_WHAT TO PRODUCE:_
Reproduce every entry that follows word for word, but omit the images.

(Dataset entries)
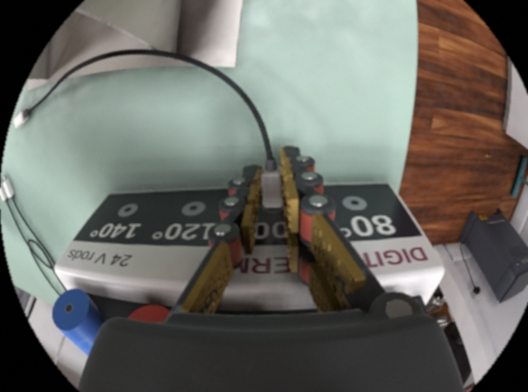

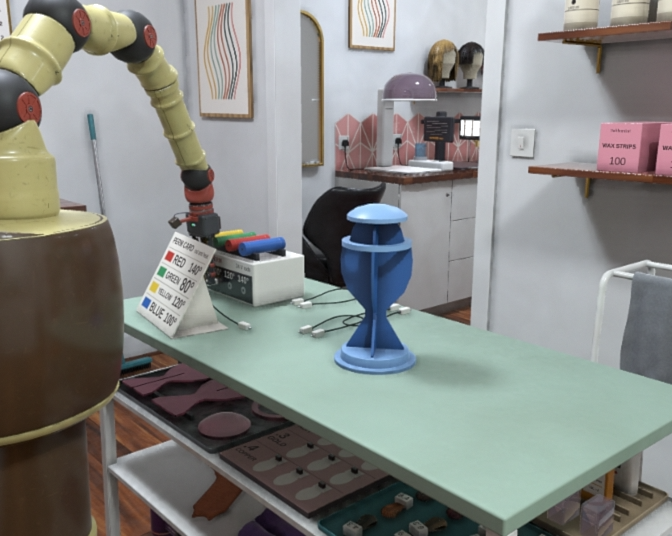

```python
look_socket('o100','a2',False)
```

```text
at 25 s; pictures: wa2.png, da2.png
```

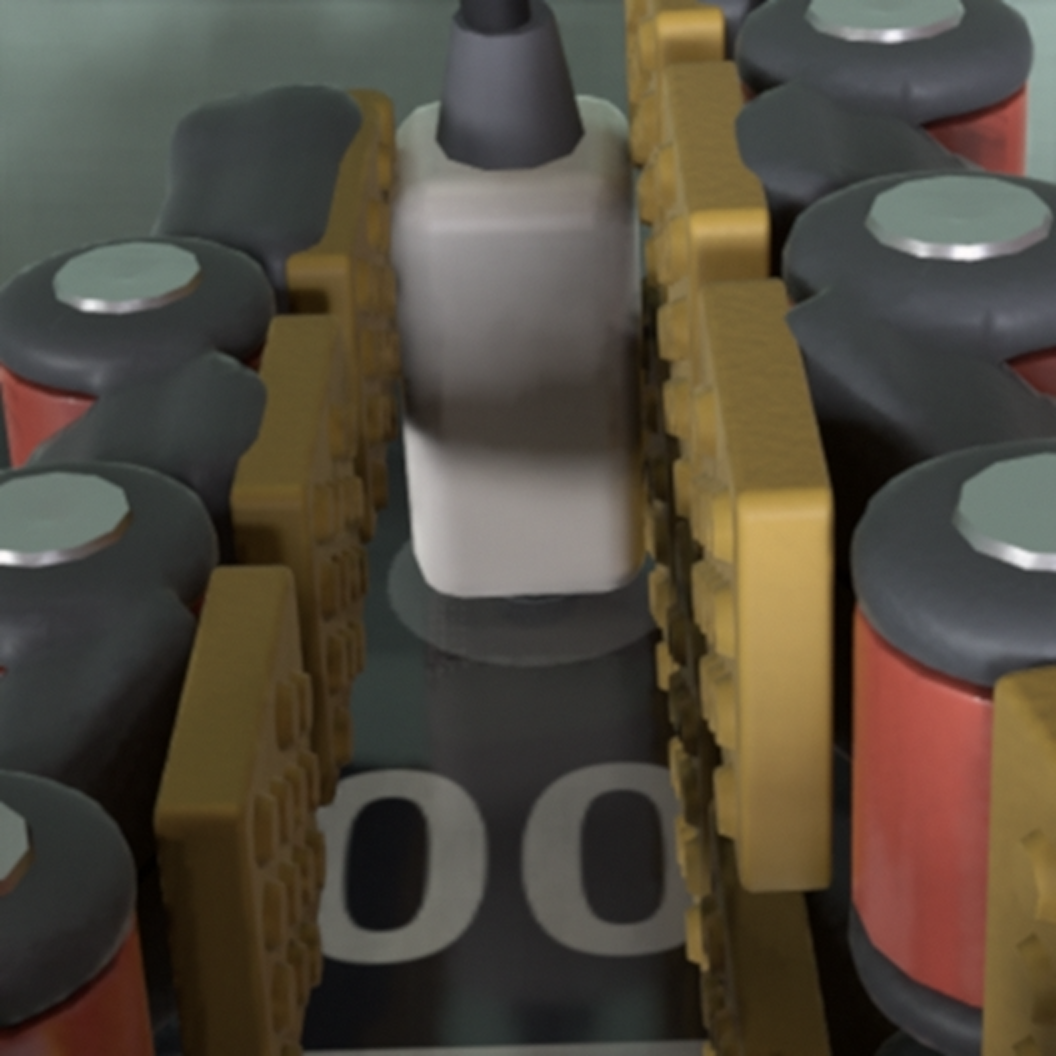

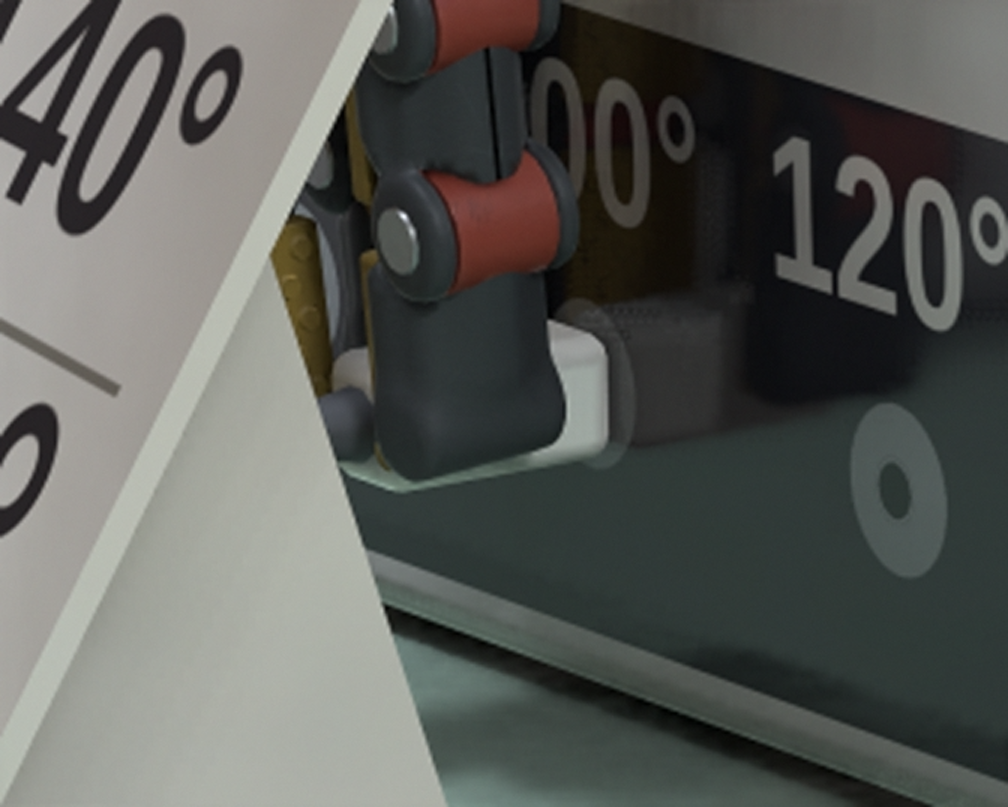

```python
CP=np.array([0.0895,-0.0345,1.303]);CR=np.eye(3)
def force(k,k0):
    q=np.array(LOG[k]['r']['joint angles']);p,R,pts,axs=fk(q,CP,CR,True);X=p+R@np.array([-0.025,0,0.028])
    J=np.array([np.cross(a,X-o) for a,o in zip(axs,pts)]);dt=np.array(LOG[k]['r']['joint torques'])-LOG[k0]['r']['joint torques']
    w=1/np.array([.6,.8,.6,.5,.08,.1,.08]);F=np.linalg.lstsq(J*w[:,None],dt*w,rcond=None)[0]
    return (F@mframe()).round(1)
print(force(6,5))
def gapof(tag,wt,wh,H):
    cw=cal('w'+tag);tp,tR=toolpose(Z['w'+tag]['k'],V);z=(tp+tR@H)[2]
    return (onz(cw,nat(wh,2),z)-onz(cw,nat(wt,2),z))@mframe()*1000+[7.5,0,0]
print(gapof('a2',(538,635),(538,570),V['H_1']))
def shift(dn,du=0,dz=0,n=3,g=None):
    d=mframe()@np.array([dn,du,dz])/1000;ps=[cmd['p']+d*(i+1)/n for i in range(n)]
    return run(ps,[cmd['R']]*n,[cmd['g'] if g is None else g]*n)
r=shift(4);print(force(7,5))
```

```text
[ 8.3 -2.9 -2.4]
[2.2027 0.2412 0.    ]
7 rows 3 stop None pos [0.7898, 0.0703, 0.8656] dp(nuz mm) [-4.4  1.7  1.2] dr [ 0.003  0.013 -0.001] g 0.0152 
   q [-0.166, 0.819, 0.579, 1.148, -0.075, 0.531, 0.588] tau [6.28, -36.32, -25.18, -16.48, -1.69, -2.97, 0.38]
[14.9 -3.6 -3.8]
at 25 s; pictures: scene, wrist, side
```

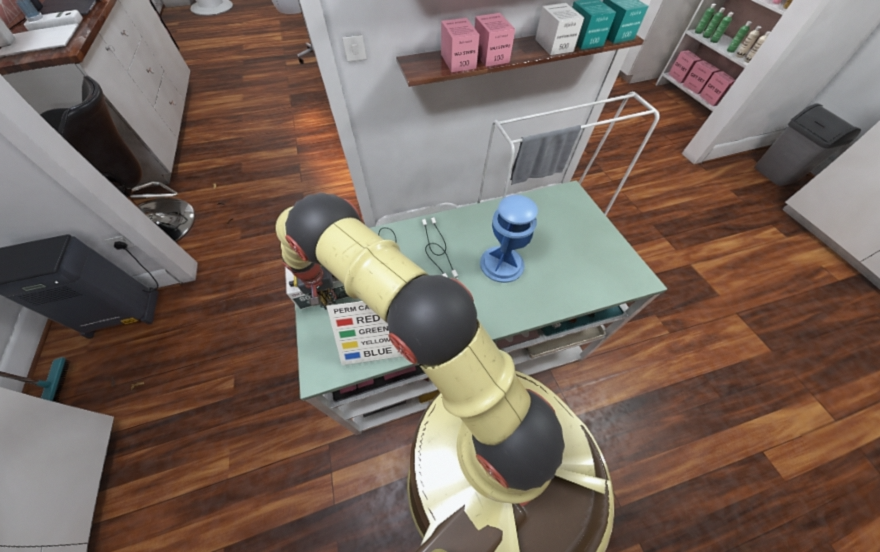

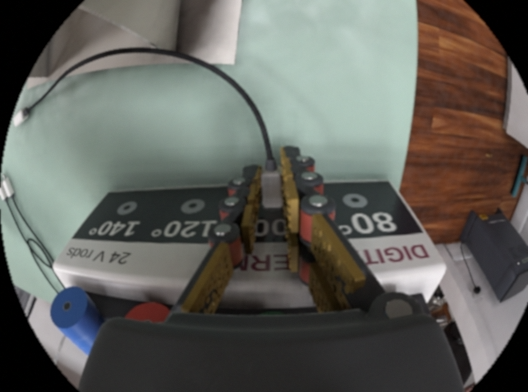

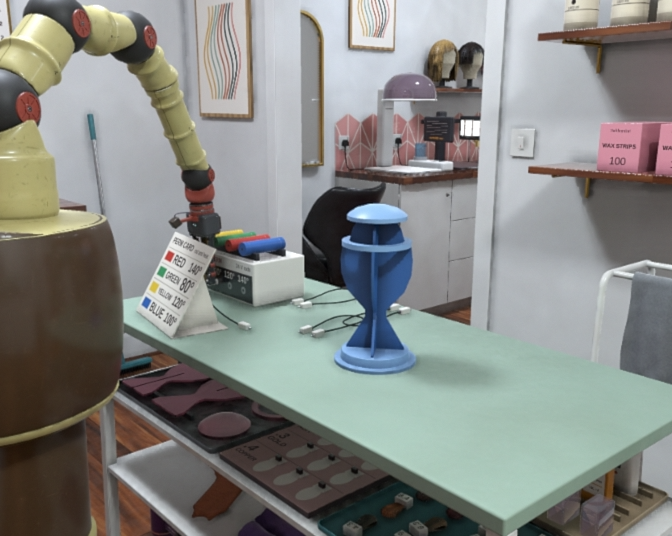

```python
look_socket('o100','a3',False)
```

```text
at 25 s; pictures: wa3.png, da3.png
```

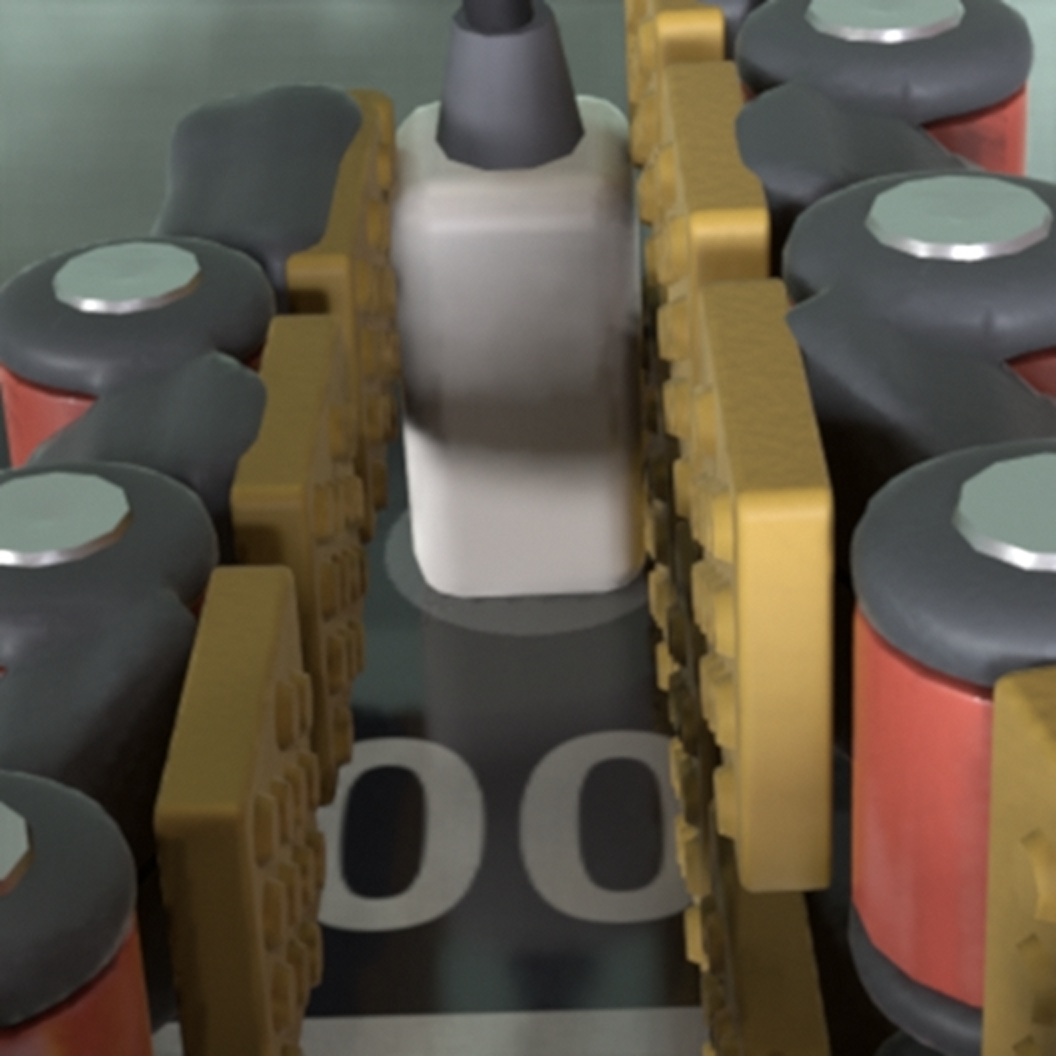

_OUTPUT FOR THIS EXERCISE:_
```python
look_socket('o100','a2',False)
```

```text
at 25 s; pictures: wa2.png, da2.png
```



```python
CP=np.array([0.0895,-0.0345,1.303]);CR=np.eye(3)
def force(k,k0):
    q=np.array(LOG[k]['r']['joint angles']);p,R,pts,axs=fk(q,CP,CR,True);X=p+R@np.array([-0.025,0,0.028])
    J=np.array([np.cross(a,X-o) for a,o in zip(axs,pts)]);dt=np.array(LOG[k]['r']['joint torques'])-LOG[k0]['r']['joint torques']
    w=1/np.array([.6,.8,.6,.5,.08,.1,.08]);F=np.linalg.lstsq(J*w[:,None],dt*w,rcond=None)[0]
    return (F@mframe()).round(1)
print(force(6,5))
def gapof(tag,wt,wh,H):
    cw=cal('w'+tag);tp,tR=toolpose(Z['w'+tag]['k'],V);z=(tp+tR@H)[2]
    return (onz(cw,nat(wh,2),z)-onz(cw,nat(wt,2),z))@mframe()*1000+[7.5,0,0]
print(gapof('a2',(538,635),(538,570),V['H_1']))
def shift(dn,du=0,dz=0,n=3,g=None):
    d=mframe()@np.array([dn,du,dz])/1000;ps=[cmd['p']+d*(i+1)/n for i in range(n)]
    return run(ps,[cmd['R']]*n,[cmd['g'] if g is None else g]*n)
r=shift(4);print(force(7,5))
```

```text
[ 8.3 -2.9 -2.4]
[2.2027 0.2412 0.    ]
7 rows 3 stop None pos [0.7898, 0.0703, 0.8656] dp(nuz mm) [-4.4  1.7  1.2] dr [ 0.003  0.013 -0.001] g 0.0152 
   q [-0.166, 0.819, 0.579, 1.148, -0.075, 0.531, 0.588] tau [6.28, -36.32, -25.18, -16.48, -1.69, -2.97, 0.38]
[14.9 -3.6 -3.8]
at 25 s; pictures: scene, wrist, side
```




```python
look_socket('o100','a3',False)
```

```text
at 25 s; pictures: wa3.png, da3.png
```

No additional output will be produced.